Conditions and practices that contributed to the explosion include:
  • Improper installation of the lighting system on the mining machine that did not deenergize when the methane monitor exceeded 2.0 percent.
  • Wiring of the light switch and installation of the cover of the explosion-proof compartment by an unqualified person.
  • Failure to test the flame path under the cover of the explosion-proof compartment to ascertain that it was in permissible condition after the cover was installed.

Source:
Historical Summary of Mine Disasters in the United States - Volume II


All 15 Dead in Colorado Mine
Pacific Stars & Stripes, Japan
April 19, 1981

Redstone, Colo. (UPI) -- The bodies of 15 miners killed in an explosion deep inside a gassy Colorado coal mine were recovered Friday.

Rescue teams picked their way through piles of rubble in the mine tunnel to find nine of the bodies about 32 hours after a pocket of methane exploded Wednesday.

Five more bodies were found about three hours later, and the last victim was discovered Friday morning.

Federal officials vowed a "top to bottom" probe of the accident, the worst at the mine since a 1965 explosion killed nine miners.

The victims were found about 7,200 feet inside the sloping mine tunnel, which was described by one mine inspector as "one of the gassiest mines" in the nation.  The explosion apparently was triggered when the miners hit a pocket of methane gas, a volatile hydrocarbon associated with coal.

Miners say that being near a methane explosion would be like being in an exploding shotgun barrel.

One of the survivors, David Chiarello, described the blast as a "little hurricane."
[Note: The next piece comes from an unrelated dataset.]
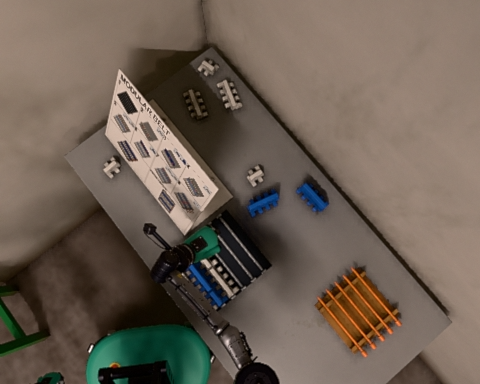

"The investigation, especially with the loss of life, will be from top to bottom," said federal Mine Safety and Health Administration spokesman Rick Kulczewski.

Kulczewski said it was too early to tell if something could have been done to prevent the explosion.

Dead were:
  • Kelly Greene, 25, New Castle
  • Kyle Cook, 33, Silt
  • Richard Lincoln, 22, Glenwood Springs
  • Loren Mead, 35, Rifle
  • Ronald Patch, 34, Carbondale
  • Terry Lucero, 28, Glenwood Springs
  • Glen Sharp, 31, El Jebel
  • J. R. Ayala, 40, Carbondale
  • John Rhodes, 29, Carbondale
  • Robert Ragle, 29, New Castle
  • Thomas Vetter, 24, Glenwood Springs
  • William E. Gutherie, 32, Glenwood Springs
  • Daniel Litwiller, 21, Glenwood Springs
  • Hugh W. Pierce, Jr., 20, Glenwood Springs
  • Brett Tucker, 30, Carbondale
It had been a long vigil for the families, who huddled by a fire built in a rusty steel drum on the road to the mine.  They held out hope that the men were alive until the bodies were found.

The rescue teams, working in four-hour shifts of six men each, were delayed in getting to the victims because they had to pick their way through rubble, restore the mine's ventilation system and pump icy mountain water out of the tunnel.